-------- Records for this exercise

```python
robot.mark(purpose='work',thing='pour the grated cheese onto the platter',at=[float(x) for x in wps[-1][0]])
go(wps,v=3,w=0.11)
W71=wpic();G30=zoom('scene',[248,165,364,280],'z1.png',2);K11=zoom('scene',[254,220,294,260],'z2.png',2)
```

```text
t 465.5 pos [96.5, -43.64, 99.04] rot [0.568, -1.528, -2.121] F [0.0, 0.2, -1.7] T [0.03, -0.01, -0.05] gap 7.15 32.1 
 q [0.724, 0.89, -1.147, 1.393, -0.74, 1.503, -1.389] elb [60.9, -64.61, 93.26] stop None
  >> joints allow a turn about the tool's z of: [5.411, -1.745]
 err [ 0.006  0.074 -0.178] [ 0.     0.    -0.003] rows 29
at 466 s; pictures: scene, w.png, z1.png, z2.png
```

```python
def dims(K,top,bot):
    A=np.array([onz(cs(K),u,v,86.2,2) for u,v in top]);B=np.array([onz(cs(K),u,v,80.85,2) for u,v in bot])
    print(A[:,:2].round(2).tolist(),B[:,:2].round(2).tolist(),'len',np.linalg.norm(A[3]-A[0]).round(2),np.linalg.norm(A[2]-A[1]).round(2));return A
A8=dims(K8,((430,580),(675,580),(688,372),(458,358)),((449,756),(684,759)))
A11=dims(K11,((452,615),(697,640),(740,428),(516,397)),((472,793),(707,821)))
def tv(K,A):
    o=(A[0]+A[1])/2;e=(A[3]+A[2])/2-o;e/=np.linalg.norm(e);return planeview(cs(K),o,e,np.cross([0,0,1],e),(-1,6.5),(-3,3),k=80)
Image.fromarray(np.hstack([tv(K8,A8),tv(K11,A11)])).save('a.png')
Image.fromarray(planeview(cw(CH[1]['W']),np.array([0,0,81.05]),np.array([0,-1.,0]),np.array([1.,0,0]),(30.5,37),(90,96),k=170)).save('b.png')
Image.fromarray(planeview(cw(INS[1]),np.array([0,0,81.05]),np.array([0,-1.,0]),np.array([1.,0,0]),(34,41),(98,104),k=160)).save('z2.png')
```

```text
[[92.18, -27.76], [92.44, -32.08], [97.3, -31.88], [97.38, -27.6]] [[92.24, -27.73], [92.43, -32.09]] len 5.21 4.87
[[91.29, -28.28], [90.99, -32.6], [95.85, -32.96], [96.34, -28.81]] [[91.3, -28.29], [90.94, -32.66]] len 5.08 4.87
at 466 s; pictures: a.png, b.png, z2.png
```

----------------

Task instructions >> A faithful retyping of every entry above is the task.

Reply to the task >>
```python
robot.mark(purpose='work',thing='pour the grated cheese onto the platter',at=[float(x) for x in wps[-1][0]])
go(wps,v=3,w=0.11)
W71=wpic();G30=zoom('scene',[248,165,364,280],'z1.png',2);K11=zoom('scene',[254,220,294,260],'z2.png',2)
```

```text
t 465.5 pos [96.5, -43.64, 99.04] rot [0.568, -1.528, -2.121] F [0.0, 0.2, -1.7] T [0.03, -0.01, -0.05] gap 7.15 32.1 
 q [0.724, 0.89, -1.147, 1.393, -0.74, 1.503, -1.389] elb [60.9, -64.61, 93.26] stop None
  >> joints allow a turn about the tool's z of: [5.411, -1.745]
 err [ 0.006  0.074 -0.178] [ 0.     0.    -0.003] rows 29
at 466 s; pictures: scene, w.png, z1.png, z2.png
```

```python
def dims(K,top,bot):
    A=np.array([onz(cs(K),u,v,86.2,2) for u,v in top]);B=np.array([onz(cs(K),u,v,80.85,2) for u,v in bot])
    print(A[:,:2].round(2).tolist(),B[:,:2].round(2).tolist(),'len',np.linalg.norm(A[3]-A[0]).round(2),np.linalg.norm(A[2]-A[1]).round(2));return A
A8=dims(K8,((430,580),(675,580),(688,372),(458,358)),((449,756),(684,759)))
A11=dims(K11,((452,615),(697,640),(740,428),(516,397)),((472,793),(707,821)))
def tv(K,A):
    o=(A[0]+A[1])/2;e=(A[3]+A[2])/2-o;e/=np.linalg.norm(e);return planeview(cs(K),o,e,np.cross([0,0,1],e),(-1,6.5),(-3,3),k=80)
Image.fromarray(np.hstack([tv(K8,A8),tv(K11,A11)])).save('a.png')
Image.fromarray(planeview(cw(CH[1]['W']),np.array([0,0,81.05]),np.array([0,-1.,0]),np.array([1.,0,0]),(30.5,37),(90,96),k=170)).save('b.png')
Image.fromarray(planeview(cw(INS[1]),np.array([0,0,81.05]),np.array([0,-1.,0]),np.array([1.,0,0]),(34,41),(98,104),k=160)).save('z2.png')
```

```text
[[92.18, -27.76], [92.44, -32.08], [97.3, -31.88], [97.38, -27.6]] [[92.24, -27.73], [92.43, -32.09]] len 5.21 4.87
[[91.29, -28.28], [90.99, -32.6], [95.85, -32.96], [96.34, -28.81]] [[91.3, -28.29], [90.94, -32.66]] len 5.08 4.87
at 466 s; pictures: a.png, b.png, z2.png
```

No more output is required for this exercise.